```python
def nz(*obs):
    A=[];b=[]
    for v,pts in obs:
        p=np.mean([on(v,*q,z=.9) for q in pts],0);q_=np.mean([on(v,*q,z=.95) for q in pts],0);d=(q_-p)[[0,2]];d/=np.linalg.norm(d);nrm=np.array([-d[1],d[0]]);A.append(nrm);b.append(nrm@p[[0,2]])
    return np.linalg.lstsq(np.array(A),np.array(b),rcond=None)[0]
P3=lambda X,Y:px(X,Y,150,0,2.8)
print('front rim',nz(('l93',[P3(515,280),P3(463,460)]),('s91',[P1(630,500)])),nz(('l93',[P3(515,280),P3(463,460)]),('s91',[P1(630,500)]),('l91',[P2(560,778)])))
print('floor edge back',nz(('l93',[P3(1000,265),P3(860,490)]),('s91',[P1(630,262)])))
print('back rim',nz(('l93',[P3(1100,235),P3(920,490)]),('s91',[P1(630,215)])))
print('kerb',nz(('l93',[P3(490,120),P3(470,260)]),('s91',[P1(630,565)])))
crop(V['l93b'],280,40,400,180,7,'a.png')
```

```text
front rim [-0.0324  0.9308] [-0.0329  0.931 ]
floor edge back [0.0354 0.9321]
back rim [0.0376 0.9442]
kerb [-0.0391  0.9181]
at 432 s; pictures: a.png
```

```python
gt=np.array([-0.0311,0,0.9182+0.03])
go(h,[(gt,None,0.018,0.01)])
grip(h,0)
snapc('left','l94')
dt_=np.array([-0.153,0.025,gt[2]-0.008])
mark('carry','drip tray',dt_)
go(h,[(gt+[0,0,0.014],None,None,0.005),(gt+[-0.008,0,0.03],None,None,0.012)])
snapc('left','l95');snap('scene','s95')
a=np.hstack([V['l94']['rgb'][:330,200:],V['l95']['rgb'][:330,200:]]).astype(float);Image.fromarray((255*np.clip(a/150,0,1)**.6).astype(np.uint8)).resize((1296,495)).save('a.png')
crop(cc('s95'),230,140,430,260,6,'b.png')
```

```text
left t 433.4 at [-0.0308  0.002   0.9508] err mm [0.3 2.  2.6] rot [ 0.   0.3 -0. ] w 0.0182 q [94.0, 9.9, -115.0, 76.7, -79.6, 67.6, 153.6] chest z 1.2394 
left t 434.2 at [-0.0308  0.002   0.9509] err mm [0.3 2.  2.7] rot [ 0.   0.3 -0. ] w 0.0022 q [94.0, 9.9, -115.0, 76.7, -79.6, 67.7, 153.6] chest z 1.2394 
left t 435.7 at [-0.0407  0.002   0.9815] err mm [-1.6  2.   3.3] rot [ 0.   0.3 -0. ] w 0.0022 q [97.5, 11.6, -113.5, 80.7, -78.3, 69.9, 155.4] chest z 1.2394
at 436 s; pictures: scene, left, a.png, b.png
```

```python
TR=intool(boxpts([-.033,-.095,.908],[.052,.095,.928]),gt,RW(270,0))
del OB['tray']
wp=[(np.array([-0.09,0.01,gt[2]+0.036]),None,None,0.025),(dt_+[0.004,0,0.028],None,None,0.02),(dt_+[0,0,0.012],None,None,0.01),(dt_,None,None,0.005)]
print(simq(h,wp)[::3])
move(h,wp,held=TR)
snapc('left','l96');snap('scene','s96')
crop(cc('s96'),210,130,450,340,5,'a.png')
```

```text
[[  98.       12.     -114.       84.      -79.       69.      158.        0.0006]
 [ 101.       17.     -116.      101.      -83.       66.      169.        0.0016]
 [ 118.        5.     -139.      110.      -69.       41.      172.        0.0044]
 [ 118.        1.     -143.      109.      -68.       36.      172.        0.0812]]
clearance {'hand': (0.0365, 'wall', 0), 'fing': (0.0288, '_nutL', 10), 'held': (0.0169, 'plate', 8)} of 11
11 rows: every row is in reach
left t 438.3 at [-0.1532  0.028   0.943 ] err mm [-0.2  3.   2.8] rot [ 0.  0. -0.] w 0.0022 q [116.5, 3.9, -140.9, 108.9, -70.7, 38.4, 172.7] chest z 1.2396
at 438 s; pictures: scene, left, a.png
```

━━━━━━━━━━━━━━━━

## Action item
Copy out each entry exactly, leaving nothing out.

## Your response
```python
def nz(*obs):
    A=[];b=[]
    for v,pts in obs:
        p=np.mean([on(v,*q,z=.9) for q in pts],0);q_=np.mean([on(v,*q,z=.95) for q in pts],0);d=(q_-p)[[0,2]];d/=np.linalg.norm(d);nrm=np.array([-d[1],d[0]]);A.append(nrm);b.append(nrm@p[[0,2]])
    return np.linalg.lstsq(np.array(A),np.array(b),rcond=None)[0]
P3=lambda X,Y:px(X,Y,150,0,2.8)
print('front rim',nz(('l93',[P3(515,280),P3(463,460)]),('s91',[P1(630,500)])),nz(('l93',[P3(515,280),P3(463,460)]),('s91',[P1(630,500)]),('l91',[P2(560,778)])))
print('floor edge back',nz(('l93',[P3(1000,265),P3(860,490)]),('s91',[P1(630,262)])))
print('back rim',nz(('l93',[P3(1100,235),P3(920,490)]),('s91',[P1(630,215)])))
print('kerb',nz(('l93',[P3(490,120),P3(470,260)]),('s91',[P1(630,565)])))
crop(V['l93b'],280,40,400,180,7,'a.png')
```

```text
front rim [-0.0324  0.9308] [-0.0329  0.931 ]
floor edge back [0.0354 0.9321]
back rim [0.0376 0.9442]
kerb [-0.0391  0.9181]
at 432 s; pictures: a.png
```

```python
gt=np.array([-0.0311,0,0.9182+0.03])
go(h,[(gt,None,0.018,0.01)])
grip(h,0)
snapc('left','l94')
dt_=np.array([-0.153,0.025,gt[2]-0.008])
mark('carry','drip tray',dt_)
go(h,[(gt+[0,0,0.014],None,None,0.005),(gt+[-0.008,0,0.03],None,None,0.012)])
snapc('left','l95');snap('scene','s95')
a=np.hstack([V['l94']['rgb'][:330,200:],V['l95']['rgb'][:330,200:]]).astype(float);Image.fromarray((255*np.clip(a/150,0,1)**.6).astype(np.uint8)).resize((1296,495)).save('a.png')
crop(cc('s95'),230,140,430,260,6,'b.png')
```

```text
left t 433.4 at [-0.0308  0.002   0.9508] err mm [0.3 2.  2.6] rot [ 0.   0.3 -0. ] w 0.0182 q [94.0, 9.9, -115.0, 76.7, -79.6, 67.6, 153.6] chest z 1.2394 
left t 434.2 at [-0.0308  0.002   0.9509] err mm [0.3 2.  2.7] rot [ 0.   0.3 -0. ] w 0.0022 q [94.0, 9.9, -115.0, 76.7, -79.6, 67.7, 153.6] chest z 1.2394 
left t 435.7 at [-0.0407  0.002   0.9815] err mm [-1.6  2.   3.3] rot [ 0.   0.3 -0. ] w 0.0022 q [97.5, 11.6, -113.5, 80.7, -78.3, 69.9, 155.4] chest z 1.2394
at 436 s; pictures: scene, left, a.png, b.png
```

```python
TR=intool(boxpts([-.033,-.095,.908],[.052,.095,.928]),gt,RW(270,0))
del OB['tray']
wp=[(np.array([-0.09,0.01,gt[2]+0.036]),None,None,0.025),(dt_+[0.004,0,0.028],None,None,0.02),(dt_+[0,0,0.012],None,None,0.01),(dt_,None,None,0.005)]
print(simq(h,wp)[::3])
move(h,wp,held=TR)
snapc('left','l96');snap('scene','s96')
crop(cc('s96'),210,130,450,340,5,'a.png')
```

```text
[[  98.       12.     -114.       84.      -79.       69.      158.        0.0006]
 [ 101.       17.     -116.      101.      -83.       66.      169.        0.0016]
 [ 118.        5.     -139.      110.      -69.       41.      172.        0.0044]
 [ 118.        1.     -143.      109.      -68.       36.      172.        0.0812]]
clearance {'hand': (0.0365, 'wall', 0), 'fing': (0.0288, '_nutL', 10), 'held': (0.0169, 'plate', 8)} of 11
11 rows: every row is in reach
left t 438.3 at [-0.1532  0.028   0.943 ] err mm [-0.2  3.   2.8] rot [ 0.  0. -0.] w 0.0022 q [116.5, 3.9, -140.9, 108.9, -70.7, 38.4, 172.7] chest z 1.2396
at 438 s; pictures: scene, left, a.png
```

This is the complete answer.